Gli alzo la testa con le mani e lo fisso negli occhi. È terrorizzato, come se fosse stato messo all'angolo da un assassino.

«Va tutto bene, guardami» ordino e lui non distoglie lo sguardo, il che è già qualcosa.

«Non riesco a respirare» sussurra tutt'ad un fiato e sembra davvero che stia soffocando. E se stesse morendo sul serio e la Johnson si sbagliasse? Oddio, non voglio perderlo.

Tiro un lungo respiro e mi impongo di stare calmo, altrimenti non ne usciremo mai.

«Sì che ci riesci» mi sforzo di dirlo con una convinzione che non in realtà non ho. «Ora guarda me e fai quello che ti dico, okay?»

Annuisce e io riesco solo a pensare a che cazzata sia darmi retta, perché mi sto addentrando in un terreno sconosciuto.

«Respira a fondo, okay?» mi sistemo in ginocchio di fronte a lui e continuo a tenergli ferma la testa con le mani. «E ora dimmi per nome cinque cose che vedi»

Mi guarda strabuzzando gli occhi, stupito, ma io annuisco per rafforzare la mia richiesta, anche se non ho idea se sia giusta o meno.

«L'armadietto di Daisy,» risponde e poi prende un respiro. «Il pavimento. Il neon. La porta... E... Le tue scarpe»

«Bene. Continua a respirare»cerco di ricordare esattamente cosa ho letto, ma alla fine spero solo che sia così. «Quattro cose che puoi toccare»

«Il pavimento,» risponde. Sembra che funzioni. Mentre pensa, il suo respiro comincia a rallentare. «Il legno della porta. I vestiti» esita, e io porto delicatamente la mano sopra alla sua, sul suo petto.

«Ancora uno»

«Il ferro dell'armadietto»

«Bravo, bravissimo» faccio scivolare la mano sotto la sua, tra il suo palmo e la stoffa della camicia. Il cuore gli batte ancora troppo forte, come se avesse corso per ore.

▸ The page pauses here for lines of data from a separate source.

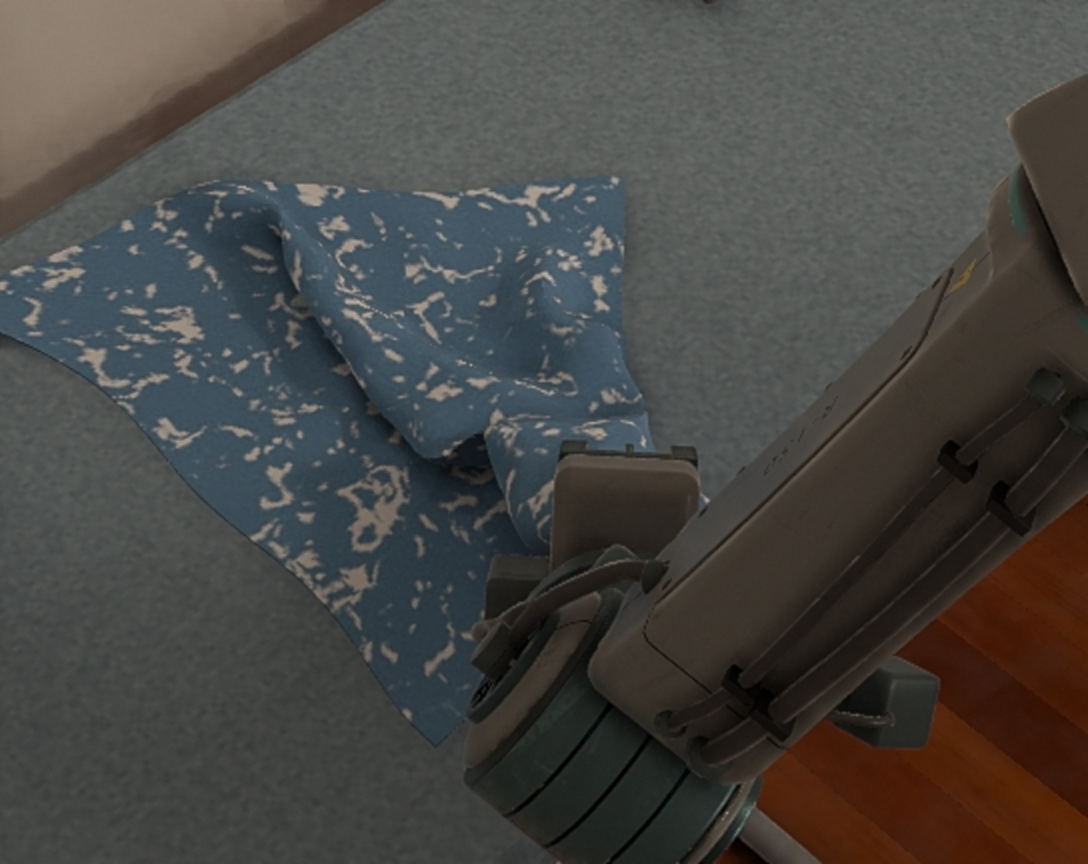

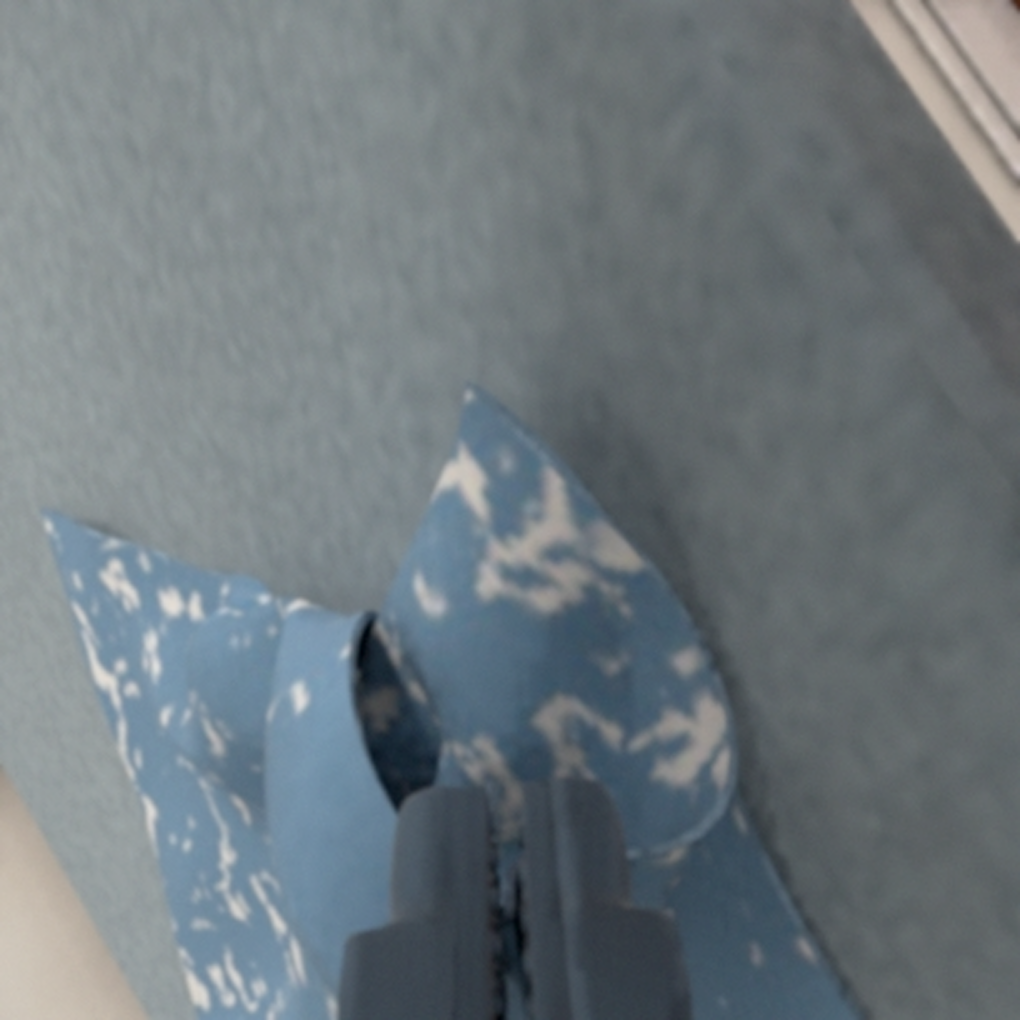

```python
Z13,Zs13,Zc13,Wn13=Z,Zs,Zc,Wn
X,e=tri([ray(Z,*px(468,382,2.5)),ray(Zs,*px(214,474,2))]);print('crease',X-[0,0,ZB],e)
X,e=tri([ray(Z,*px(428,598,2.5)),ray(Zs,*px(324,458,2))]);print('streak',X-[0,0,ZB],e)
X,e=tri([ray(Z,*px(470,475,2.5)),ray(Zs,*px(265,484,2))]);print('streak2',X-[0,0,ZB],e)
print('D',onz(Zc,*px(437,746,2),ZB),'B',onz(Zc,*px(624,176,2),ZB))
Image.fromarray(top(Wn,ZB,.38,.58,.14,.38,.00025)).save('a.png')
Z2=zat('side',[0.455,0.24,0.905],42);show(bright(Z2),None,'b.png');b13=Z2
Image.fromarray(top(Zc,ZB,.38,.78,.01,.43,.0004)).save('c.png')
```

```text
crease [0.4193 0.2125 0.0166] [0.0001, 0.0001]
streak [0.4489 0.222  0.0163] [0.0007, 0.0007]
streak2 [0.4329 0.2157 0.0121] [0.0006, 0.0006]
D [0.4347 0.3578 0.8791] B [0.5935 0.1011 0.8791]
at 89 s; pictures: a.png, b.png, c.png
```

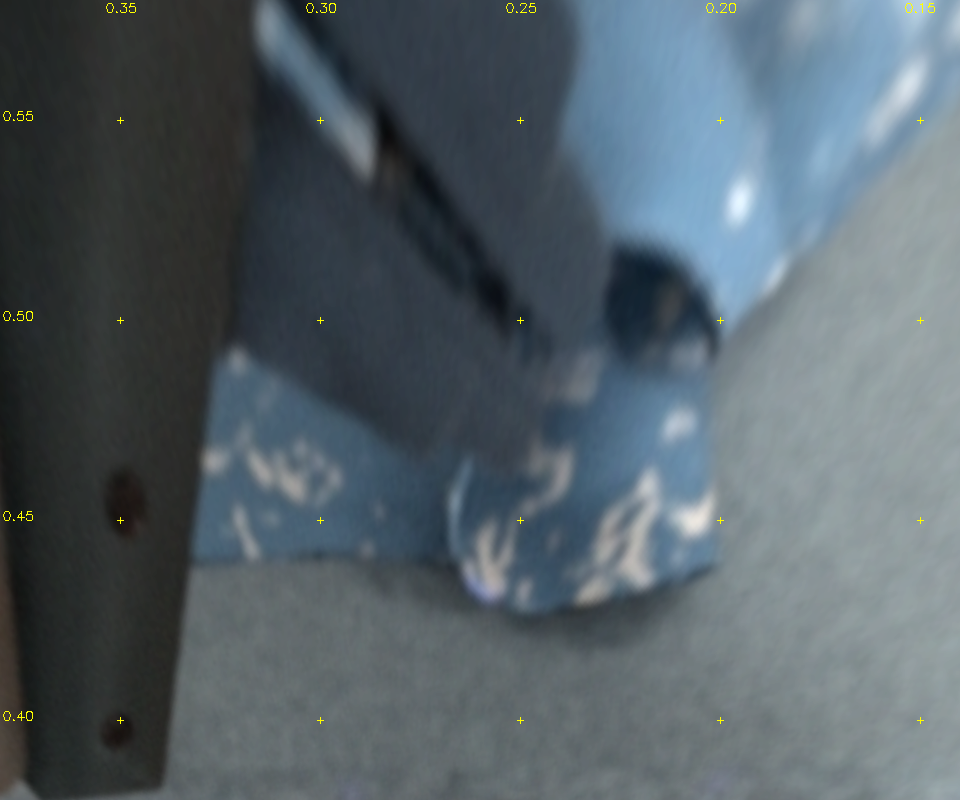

«Tre cose che senti» gli sorrido mentre lui mi prende la mano libera, reggendocisi come se non avesse nessun altro appiglio e fosse completamente alla deriva.

«Ehh...» fa scattare gli occhi da una parte all'altra. «Dei passi. La tua voce. E...»

«Avanti» non so dove li senta i passi, ma va bene lo stesso. Siamo in una scuola, qualcuno che cammina c'è sicuramente.

«La voce della Johnson»

«Bene»

Andiamo avanti per un po', la mia mano premuta sul suo cuore finché il battito non torna normale. Mi siedo di fianco a lui sul pavimento freddo, tirando il fiato come se quello con l'attacco di panico fossi stato io. È freddino in corridoio, in confronto all'aria sudaticcia e calda della classe. Me ne accorgo solo ora.

Bodie mi appoggia la testa sulla spalla, il che mi fa calare addosso una strana sensazione, ma non mi mette a disagio. Anzi, sto lentamente cominciando a capire quello che mi infuria nella testa.

«Grazie, Ryss» borbotta, le mani unite strette tra le ginocchia e un unico rivolo di sudore che gli cola lungo il viso.

So perché non ho ascoltato Steven, anche se di norma faccio tutto quello che mi dice; ho capito adesso perché ho preferito difendere Bodie che ascoltare il mio migliore amico. Perché credo che la sensazione che ho con Bodie non la scambierei con nient'altro al mondo. Non è quella scarica che mi permeava la pelle mentre aspettavo Steven, né il forzato divertimento dei nostri pomeriggi insieme. No, è una cosa diversa, è un'insieme di tante cose diverse, divertimento spensierato, serietà, connessione, in un certo senso. È come se io e Bodie, nonostante nostra diversità, vivessimo sulla stessa lunghezza d'onda.

Dio, non portarmi via Bodie Watkins. Non voglio perderlo, voglio che rimanga mio amico per sempre.